A exposição que antes estava limitada a participação em programas de televisão, por exemplo, na rede mundial de computadores ganhou uma dimensão estrondosamente maior, sobretudo, com a popularização das redes sociais, não sendo possível prever o alcance da informação, por quanto tempo a publicação se pendurará ou sequer controlar efetivamente o que é exposto.
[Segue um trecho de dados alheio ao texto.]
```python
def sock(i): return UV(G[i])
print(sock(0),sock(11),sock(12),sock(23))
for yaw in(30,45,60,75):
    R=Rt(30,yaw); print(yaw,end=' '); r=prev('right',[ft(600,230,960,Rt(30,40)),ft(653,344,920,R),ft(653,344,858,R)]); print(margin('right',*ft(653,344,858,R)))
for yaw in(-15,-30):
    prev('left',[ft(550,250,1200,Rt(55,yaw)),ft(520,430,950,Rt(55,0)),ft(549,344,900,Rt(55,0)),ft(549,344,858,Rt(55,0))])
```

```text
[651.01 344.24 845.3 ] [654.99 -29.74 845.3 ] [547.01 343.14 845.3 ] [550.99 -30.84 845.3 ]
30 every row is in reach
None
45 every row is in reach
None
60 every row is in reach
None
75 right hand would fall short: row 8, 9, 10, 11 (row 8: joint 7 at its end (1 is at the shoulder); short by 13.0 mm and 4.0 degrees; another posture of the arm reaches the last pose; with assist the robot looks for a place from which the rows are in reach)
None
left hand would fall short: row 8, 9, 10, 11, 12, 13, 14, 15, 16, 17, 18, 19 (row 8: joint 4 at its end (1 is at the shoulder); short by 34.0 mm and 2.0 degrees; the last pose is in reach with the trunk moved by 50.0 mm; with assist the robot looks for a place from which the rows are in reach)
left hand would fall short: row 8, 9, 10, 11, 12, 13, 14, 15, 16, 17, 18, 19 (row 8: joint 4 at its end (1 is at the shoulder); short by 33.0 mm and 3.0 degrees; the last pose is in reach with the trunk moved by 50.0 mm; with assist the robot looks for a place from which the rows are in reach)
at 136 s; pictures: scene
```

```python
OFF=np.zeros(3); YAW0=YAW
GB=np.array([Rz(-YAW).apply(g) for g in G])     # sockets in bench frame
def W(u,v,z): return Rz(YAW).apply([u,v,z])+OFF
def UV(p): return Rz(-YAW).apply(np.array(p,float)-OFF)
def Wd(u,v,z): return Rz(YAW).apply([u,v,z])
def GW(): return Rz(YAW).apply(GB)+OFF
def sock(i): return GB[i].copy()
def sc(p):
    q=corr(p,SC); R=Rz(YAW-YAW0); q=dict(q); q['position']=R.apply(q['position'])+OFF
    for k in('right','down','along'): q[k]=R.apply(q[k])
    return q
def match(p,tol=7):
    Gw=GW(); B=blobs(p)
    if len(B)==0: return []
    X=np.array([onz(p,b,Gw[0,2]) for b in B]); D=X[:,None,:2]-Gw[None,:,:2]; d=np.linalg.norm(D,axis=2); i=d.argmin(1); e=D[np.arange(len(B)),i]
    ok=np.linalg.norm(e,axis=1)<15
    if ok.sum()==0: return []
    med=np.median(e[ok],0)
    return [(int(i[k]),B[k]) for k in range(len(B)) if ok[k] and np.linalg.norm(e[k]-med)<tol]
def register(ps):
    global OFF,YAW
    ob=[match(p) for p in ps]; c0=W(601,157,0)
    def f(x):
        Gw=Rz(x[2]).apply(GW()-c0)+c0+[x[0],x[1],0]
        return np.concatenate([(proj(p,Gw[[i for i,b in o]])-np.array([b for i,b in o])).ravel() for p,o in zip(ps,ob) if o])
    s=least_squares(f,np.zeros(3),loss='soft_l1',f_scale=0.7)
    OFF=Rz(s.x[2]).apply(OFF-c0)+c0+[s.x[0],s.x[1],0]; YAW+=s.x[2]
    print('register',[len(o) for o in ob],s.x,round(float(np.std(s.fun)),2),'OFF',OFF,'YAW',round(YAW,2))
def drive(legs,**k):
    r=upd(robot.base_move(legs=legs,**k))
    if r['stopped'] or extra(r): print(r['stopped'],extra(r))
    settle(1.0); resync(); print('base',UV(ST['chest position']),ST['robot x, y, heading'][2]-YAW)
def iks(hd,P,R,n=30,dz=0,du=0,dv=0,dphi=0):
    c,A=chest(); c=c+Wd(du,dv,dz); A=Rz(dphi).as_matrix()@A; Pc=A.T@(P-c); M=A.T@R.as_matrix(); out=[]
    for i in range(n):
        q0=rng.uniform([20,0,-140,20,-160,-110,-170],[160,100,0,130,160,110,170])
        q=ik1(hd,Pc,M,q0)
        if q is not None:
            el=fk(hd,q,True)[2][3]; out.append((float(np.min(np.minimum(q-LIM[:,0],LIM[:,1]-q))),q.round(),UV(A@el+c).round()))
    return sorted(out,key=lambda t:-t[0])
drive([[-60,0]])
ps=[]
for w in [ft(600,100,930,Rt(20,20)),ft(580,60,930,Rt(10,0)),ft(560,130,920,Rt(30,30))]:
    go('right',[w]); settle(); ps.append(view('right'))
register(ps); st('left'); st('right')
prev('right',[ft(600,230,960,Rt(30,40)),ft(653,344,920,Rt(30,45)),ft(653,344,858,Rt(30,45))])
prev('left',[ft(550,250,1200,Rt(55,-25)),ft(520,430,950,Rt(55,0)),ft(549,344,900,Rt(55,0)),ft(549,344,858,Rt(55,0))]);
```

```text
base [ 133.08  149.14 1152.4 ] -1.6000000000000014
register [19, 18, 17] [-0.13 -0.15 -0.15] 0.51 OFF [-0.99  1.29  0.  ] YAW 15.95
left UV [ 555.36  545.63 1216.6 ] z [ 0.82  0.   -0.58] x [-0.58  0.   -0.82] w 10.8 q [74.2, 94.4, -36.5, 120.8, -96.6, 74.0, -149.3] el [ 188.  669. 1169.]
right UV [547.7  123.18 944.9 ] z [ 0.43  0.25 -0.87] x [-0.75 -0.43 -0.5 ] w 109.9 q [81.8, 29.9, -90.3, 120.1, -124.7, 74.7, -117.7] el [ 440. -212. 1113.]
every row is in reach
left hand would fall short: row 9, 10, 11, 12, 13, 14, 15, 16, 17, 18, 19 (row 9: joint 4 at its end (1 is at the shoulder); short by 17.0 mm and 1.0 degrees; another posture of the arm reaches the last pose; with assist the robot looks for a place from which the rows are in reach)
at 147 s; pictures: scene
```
As postagens cujo assunto remetem a menores de idade têm consequências ainda incertas para o seu desenvolvimento, podendo comprometer a sua intimidade, a sua vida privada, a sua segurança, a sua honra, e o direito à sua imagem.
O cenário se intensifica ainda mais quando o conteúdo postado se refere a dados de processo judicial, com a finalidade de atingir o outro genitor, cuja premissa de segredo de justiça norteia a demanda judicial justamente para salvaguardar as partes. Submeter os conflitos intrafamiliares, expondo a vida dos filhos e a íntima relação familiar como um todo, ao crivo do “tribunal da internet”, carrega consigo, na maioria das vezes, discursos de ódio e outras manifestações prejudiciais ao desenvolvimento sadio dos infantes.
Ao assim fazerem, esses pais (ou responsáveis) além de violarem o segredo de justiça previsto no artigo 189 do Código de Processo Civil, ofendem também o artigo 17 do Estatuto da Criança e do Adolescente, isto é – vale frisar à exaustão –, a intimidade/imagem/privacidade da criança que, obviamente, ainda não tem condições de consentir ou não com tamanha exposição, tornando-se instrumento para obter likes e visualizações em meio a disputa judicial perpetuada por seus genitores.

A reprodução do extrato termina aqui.